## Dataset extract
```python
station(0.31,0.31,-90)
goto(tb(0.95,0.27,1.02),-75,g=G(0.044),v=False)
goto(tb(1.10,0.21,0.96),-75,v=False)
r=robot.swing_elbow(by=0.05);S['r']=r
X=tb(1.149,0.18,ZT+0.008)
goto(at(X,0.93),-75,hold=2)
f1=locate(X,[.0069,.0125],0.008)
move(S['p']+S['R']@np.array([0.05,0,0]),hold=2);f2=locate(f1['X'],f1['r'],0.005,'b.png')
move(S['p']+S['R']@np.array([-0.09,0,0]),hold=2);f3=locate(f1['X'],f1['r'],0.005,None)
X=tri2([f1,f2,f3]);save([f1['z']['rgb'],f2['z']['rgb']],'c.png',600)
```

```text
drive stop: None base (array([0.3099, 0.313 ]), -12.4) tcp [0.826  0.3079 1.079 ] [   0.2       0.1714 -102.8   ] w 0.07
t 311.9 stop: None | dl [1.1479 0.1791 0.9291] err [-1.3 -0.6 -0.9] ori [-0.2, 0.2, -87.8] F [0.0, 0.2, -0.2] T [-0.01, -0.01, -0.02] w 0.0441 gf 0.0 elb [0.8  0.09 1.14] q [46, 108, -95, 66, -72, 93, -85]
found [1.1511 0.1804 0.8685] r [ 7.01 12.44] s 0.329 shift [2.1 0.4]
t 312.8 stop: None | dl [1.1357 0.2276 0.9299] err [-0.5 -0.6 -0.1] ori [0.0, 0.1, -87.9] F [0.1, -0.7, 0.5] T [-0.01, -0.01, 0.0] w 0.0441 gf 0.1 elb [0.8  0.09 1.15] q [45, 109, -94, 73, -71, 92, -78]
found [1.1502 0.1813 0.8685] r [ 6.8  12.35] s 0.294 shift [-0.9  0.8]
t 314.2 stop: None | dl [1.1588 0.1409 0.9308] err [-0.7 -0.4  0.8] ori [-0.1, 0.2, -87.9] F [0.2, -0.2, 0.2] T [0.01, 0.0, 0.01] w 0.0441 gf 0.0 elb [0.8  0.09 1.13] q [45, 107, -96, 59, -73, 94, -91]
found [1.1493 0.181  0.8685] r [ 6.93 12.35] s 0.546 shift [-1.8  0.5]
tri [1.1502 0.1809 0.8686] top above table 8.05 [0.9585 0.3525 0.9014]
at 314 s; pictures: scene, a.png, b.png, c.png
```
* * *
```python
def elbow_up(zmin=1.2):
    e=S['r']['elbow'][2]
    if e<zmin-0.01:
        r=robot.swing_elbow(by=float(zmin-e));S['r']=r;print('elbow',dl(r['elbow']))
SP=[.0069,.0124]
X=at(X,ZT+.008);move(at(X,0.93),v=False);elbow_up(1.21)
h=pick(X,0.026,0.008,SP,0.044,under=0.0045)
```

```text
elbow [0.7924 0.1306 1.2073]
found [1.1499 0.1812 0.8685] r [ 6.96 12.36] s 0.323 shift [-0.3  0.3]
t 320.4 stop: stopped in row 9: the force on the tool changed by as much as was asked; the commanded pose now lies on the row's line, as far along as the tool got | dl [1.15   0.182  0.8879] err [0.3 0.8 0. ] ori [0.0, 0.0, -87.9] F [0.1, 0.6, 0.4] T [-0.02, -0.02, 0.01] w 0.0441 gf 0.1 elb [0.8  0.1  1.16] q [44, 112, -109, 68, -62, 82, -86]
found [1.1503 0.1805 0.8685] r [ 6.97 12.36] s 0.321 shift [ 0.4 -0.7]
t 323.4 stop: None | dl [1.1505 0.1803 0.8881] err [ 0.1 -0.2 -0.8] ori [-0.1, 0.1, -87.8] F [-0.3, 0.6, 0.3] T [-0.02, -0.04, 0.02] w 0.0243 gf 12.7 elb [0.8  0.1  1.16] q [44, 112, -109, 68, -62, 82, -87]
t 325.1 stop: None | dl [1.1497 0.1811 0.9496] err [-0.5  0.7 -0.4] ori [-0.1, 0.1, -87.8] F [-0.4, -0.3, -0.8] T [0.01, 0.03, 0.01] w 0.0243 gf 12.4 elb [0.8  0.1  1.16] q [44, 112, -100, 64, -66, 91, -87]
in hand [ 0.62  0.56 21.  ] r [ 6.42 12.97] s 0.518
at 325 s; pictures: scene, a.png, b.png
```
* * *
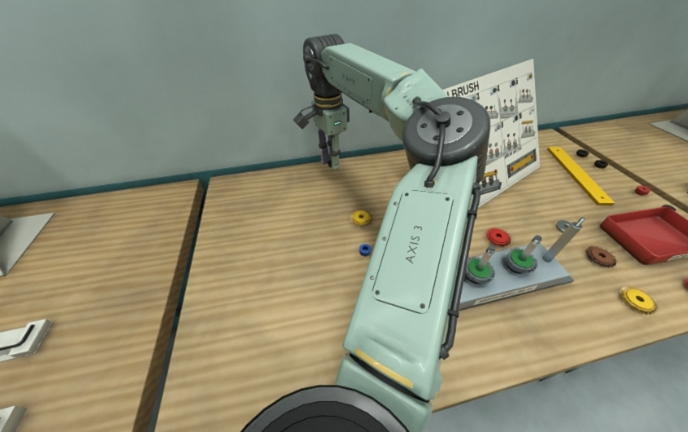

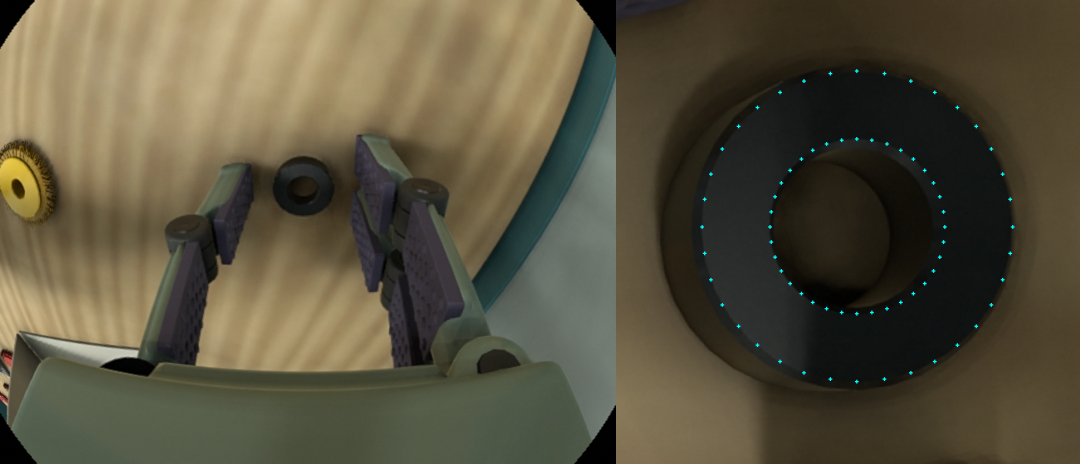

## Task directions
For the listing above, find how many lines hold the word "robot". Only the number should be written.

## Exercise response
2